In this age of virtual reality and talk of space elevators and head transplants, it can be hard to know what is real versus “fake news.” But when you hear talk of Bitcoin, blockchains and cryptocurrency, believe it.

In fact, the phenomenon of “magic internet money” could very quickly change all of our lives forever. Bitcoin and blockchains stand to improve vastly access to financial services and sound money for people in countries that currently suffer from poor financial and monetary policies. And cryptocurrency may vastly increase financial privacy and freedom for law-abiding people worldwide.

The future of innovative virtual currency offers so much promise because the current system has big drawbacks.

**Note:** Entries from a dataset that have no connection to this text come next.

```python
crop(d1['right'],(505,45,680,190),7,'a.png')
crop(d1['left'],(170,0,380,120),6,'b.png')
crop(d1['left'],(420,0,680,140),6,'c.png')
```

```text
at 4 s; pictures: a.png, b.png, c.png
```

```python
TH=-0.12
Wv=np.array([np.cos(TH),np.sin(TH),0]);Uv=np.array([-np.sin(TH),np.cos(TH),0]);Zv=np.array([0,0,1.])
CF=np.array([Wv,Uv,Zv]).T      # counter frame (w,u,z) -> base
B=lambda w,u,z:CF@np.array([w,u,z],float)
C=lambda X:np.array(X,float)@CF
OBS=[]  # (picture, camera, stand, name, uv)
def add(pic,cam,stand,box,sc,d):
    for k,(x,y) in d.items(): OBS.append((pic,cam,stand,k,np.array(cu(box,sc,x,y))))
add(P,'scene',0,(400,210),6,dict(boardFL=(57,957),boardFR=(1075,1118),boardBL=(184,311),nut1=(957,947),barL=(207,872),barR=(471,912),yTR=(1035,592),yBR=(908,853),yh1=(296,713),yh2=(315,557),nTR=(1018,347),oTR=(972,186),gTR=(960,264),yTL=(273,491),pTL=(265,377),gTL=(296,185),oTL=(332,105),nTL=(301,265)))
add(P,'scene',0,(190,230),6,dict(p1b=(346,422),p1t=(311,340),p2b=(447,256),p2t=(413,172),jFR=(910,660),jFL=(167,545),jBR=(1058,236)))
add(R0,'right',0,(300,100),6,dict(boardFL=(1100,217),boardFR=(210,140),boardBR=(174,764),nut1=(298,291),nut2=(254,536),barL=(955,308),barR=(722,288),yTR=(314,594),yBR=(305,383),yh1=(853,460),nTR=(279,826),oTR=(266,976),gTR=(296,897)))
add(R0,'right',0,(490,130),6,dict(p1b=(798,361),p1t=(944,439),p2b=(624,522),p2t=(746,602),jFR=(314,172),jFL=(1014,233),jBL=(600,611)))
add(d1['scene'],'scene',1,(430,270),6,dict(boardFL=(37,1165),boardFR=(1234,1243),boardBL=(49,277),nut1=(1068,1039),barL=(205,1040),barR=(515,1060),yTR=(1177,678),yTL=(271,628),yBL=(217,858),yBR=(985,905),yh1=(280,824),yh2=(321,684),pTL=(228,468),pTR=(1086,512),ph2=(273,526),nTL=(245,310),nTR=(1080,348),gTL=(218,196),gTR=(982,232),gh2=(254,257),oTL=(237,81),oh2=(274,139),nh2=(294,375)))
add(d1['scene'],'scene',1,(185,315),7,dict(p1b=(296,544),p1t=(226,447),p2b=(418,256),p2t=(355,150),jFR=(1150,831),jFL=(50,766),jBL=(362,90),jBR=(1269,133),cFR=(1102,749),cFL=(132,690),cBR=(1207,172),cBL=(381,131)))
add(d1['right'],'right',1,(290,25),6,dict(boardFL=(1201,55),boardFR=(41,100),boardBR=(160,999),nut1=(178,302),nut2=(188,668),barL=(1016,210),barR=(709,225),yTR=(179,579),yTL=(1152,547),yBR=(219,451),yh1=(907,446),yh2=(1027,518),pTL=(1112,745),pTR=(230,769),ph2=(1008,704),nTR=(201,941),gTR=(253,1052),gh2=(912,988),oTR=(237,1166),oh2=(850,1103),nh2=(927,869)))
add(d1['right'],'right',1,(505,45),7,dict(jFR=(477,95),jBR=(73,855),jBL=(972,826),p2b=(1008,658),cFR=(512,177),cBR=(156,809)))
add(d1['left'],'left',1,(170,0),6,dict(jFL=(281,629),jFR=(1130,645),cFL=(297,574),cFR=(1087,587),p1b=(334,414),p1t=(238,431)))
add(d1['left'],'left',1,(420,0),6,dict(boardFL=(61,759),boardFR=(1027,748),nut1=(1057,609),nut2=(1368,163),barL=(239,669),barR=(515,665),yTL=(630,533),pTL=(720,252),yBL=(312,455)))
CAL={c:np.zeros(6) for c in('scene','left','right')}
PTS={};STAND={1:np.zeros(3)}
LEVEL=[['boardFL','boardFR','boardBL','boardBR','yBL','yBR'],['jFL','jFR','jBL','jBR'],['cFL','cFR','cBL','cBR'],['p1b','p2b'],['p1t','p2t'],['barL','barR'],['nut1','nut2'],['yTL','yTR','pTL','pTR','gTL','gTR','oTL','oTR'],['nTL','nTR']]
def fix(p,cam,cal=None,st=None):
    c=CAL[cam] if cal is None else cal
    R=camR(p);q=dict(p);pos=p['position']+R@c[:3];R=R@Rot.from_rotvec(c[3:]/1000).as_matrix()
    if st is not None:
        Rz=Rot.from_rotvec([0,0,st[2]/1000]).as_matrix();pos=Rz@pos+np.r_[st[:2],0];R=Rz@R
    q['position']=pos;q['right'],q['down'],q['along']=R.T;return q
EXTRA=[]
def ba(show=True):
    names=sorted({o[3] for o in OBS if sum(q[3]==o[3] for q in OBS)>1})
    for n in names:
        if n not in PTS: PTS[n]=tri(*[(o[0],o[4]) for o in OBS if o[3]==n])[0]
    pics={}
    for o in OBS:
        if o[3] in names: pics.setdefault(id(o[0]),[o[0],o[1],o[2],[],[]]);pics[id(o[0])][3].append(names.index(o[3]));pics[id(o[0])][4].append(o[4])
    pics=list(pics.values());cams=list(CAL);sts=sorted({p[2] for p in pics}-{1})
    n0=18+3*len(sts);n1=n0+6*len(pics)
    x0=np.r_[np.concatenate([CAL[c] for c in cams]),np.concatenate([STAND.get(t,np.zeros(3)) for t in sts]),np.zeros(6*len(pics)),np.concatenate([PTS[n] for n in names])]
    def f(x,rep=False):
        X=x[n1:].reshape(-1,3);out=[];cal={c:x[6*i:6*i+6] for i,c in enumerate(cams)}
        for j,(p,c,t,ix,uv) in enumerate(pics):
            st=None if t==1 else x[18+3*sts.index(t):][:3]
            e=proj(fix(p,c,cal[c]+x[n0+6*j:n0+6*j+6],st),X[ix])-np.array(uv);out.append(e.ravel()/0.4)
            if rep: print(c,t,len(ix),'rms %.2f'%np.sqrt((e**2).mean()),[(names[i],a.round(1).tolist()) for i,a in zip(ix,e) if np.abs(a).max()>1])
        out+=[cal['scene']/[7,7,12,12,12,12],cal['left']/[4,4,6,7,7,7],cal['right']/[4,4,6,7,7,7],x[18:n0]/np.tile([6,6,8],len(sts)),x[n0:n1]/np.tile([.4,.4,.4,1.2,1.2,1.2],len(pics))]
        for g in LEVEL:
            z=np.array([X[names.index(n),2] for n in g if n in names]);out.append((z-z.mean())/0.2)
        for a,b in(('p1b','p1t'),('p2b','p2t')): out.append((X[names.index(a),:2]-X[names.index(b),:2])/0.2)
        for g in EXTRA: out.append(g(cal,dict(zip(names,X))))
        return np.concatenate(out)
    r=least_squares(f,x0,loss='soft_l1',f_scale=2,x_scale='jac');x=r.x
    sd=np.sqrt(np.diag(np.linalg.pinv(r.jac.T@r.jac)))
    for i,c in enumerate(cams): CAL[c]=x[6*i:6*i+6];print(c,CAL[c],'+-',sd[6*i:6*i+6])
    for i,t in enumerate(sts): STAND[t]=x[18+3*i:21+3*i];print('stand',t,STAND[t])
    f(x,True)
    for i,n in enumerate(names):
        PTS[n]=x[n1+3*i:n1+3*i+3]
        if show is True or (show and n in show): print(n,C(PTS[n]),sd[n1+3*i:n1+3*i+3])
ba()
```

Under the current system, national currencies such as the U.S. dollar are issued by central banks such as the Federal Reserve. Central banks control the money supply, but those quasi-government planners don’t always get it right. And the resulting unstable money supplies or high inflation rates make investment and financial planning difficult in many parts of the world. Perversely, central bank policies often seem to help insiders amass great wealth while sometimes producing economic shocks and financial calamity.

The current system is already mostly digital. Most of the new money entering the economy will never be minted in the form of bank notes and coins. According to some estimates, only 8 percent of the world’s currency now exists as physical cash. The rest is held electronically on private ledgers kept in computer hard drives at the world’s major financial institutions.

But the entire set-up relies on a complex network of trust and middlemen: Account holders trust their banks to keep an accurate record of their holdings and to have sufficient reserves to back them up. Banks similarly trust each other’s record-keeping in order to fulfill their customers’ transactions and transfers. And the whole world must trust central banks to respect their self-imposed inflation targets and guidelines.

Unfortunately, this convoluted system can be error-prone, expensive and slow. A European bank may charge its clients $15 to send $100 to a U.S. bank account, only for the U.S. bank to charge its client an additional $30 international wire fee upon reception. And the whole process takes five business days. Banks and other financial institutions sometimes become insolvent, costing customers or taxpayers (in the case of “too-big-too-fail”) billions of dollars in bail-ins and bail-outs.

This is where blockchain technology comes in: It eliminates the need for government money and monetary systems.

A blockchain is a decentralized public ledger showing financial transactions to all observers. Trades of digital currency are safeguarded using encryption (“cryptocurrency”) rather than the records of fallible banks and other institutions.

Bitcoin is currently the most popular and widely used blockchain money. With Bitcoin, everyone worldwide follows the same rules and knows exactly what to expect: The “inflation rate” is set in stone, as is the entire transaction history of the network. And the conditions for a user to be able to move “coins” or units from one account to another are the same for all users. A person who owns bitcoins can always verify or prove ownership to others using the information on the Bitcoin blockchain. That is better than holding assets in traditional banks, which are only promises appearing on a piece of paper or a website.

Another advantage to Bitcoin is that there is no risk of a bank run or hyper-inflation. Transactions are borderless: There are no extra fees or permissions needed to trade with someone in another country.

Bitcoin and blockchain technology could also have dramatic effects in countless other areas where the trustworthiness and verifiability of data (and data ownership) pose a problem, including financial/stock markets, intellectual property (like copyrights), and medical records.

It should be no surprise that all this change has regulatory agencies around the world feeling threatened. Just over the past month we have seen the U.S. Securities and Exchange Commission strike down proposals for Bitcoin-based exchange traded funds (mutual funds that track indexes like the NASDAQ-100 Index and S&P 500). The Indian Ministry of Finance has created a special committee to study digital currencies and how they are regulated worldwide. And the People’s Bank of China has initiated a series of inquiries.

Of course, there are various risks and business flops associated with this new technology, and those problems are getting extra hype and scrutiny from government and the news media. But government agencies and established leading financial institutions have no business holding back Bitcoin and blockchain technology that offers such great potential to help people gain better opportunities and financial security.